It seems like everywhere I go or anything I do, I am confronted with reminders of my loss (not that I really need reminders). Since Alexis was a twin, whenever I see twins, especially boy-girl twins, it reminds me of what I was so excited about only 3 weeks ago. We've been watching a lot of shows on Netflix since I am nursing/pumping 8 hours a day and holding Nathan for what seems like the rest.
Our favorite shows all seem to have twins on them:
- Jon & Kate Plus 8 (the older episodes) - Mady & Cara are twins, plus they have a daughter named Alexis Faith
- Little People, Big World - the oldest two are twins
- 17 (18) Kids and Counting - they have two sets of fraternal twins (the older set is boy-girl twins and they are prominently featured on the show)

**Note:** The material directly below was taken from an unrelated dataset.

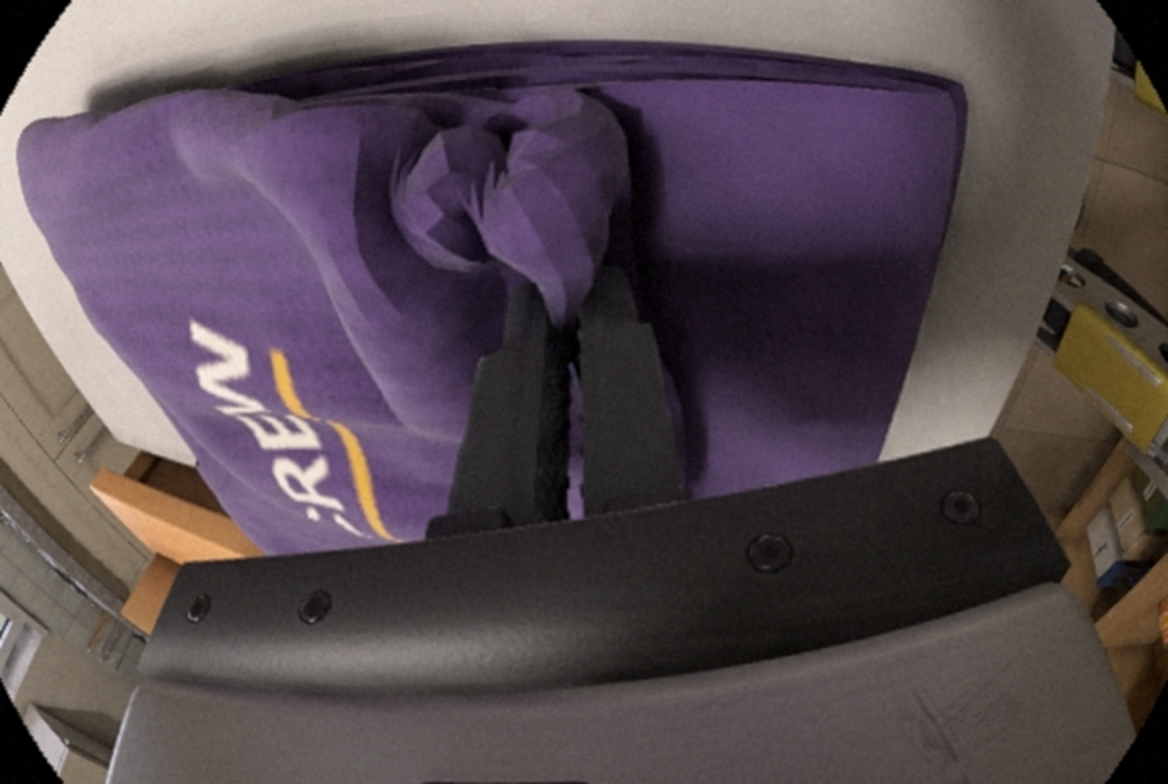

- Rugrats - Phil & Lil are twins
When I go places I am reminded of things that I planned to do with them:
- At the park I see the baby swing that I planned to put them back to back in
- When we get out the stroller I think about the double stroller that we were going to use to put our two precious babies in
When we are sitting around at night watching TV after Luke is in bed and I am holding Nathan, I feel like Lee should be holding Alexis. We talked about this all the time.
As we put things away that we had planned to use for her/both of them (like the double stroller, the double co-sleeper, and of course all of her stuff), it is just such a reminder that the world we planned with Luke and our twins, Nathan and Alexis, is just so different. To be honest, it just doesn't feel right at all.
I cling to the knowledge that God has a perfect plan for everything and that He works all things together for the good, but it doesn't make it easy, just bearable at this point. I know that I will think of her and be reminded of her forever.